THE LAST TIME I was home he was on the road. We'd timed it that way. I spent one late night going through a family album that my mother was putting together in a spasm of masochism and love. Looking back over pictures of my brother developing year by year, his expressions progressively more closed off and miserable, brought back to me powerfully the first time I saw the sequence of photos tracking the birth of Paricutin, the Mexican volcano that grew from a tiny vent cone in a farmer's field.

THE POSTDOCTORAL FELLOWSHIP involved part-time work for SEAN, the Scientific Event Alert Network, which was designed to keep the geological and geophysical communities in touch about active volcanoes throughout the world. I compiled and cross-referenced known data about older eruptions so that it could be manipulated for studies of recent and expected volcanism. Which was where all my work on Krakatau came in.

My thesis adviser had been the first to point out that I'd developed what people in the field call a bias. I had a heightened appreciation for the value of eyewitness accounts. I always leaned toward the catastrophists' viewpoint, that while the ordinary eruptions needed to be documented, the complete cataclysms had the real answers; they were the ones that had to be milked for all they could yield. “What do we have here?” my adviser would say wearily as he picked up another new batch of text. “More screamers?” “Screamer” was his term for Krakatau eyewitnesses. He called their rough calculations, made under what geologists would laconically call stressful situations, “Fay Wray calculations.”

AND YET, OFTEN enough for me, working backward from a dispassionate scientific measurement—the tidal gauges at Jakarta, say— I'd be able to corroborate one more eyewitness account.

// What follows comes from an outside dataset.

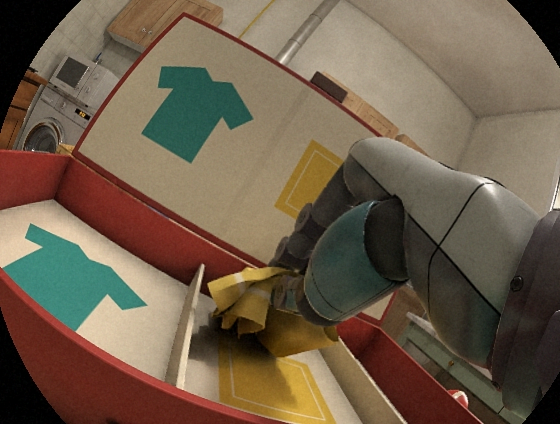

I N MY DUMPY carrel at the Grad Library I had narrowed the actual subject of my thesis down to the precise causes of the Krakatau tsunamis that swamped Java and Sumatra. This was a reasonably controversial topic. There were all sorts of wave-forming mechanisms, all of which could have operated to some extent at Krakatau. The problem was to understand which mechanism was the dominant one. The expectation was not so much that I would find a solution to the problem as add something intelligent to the debate.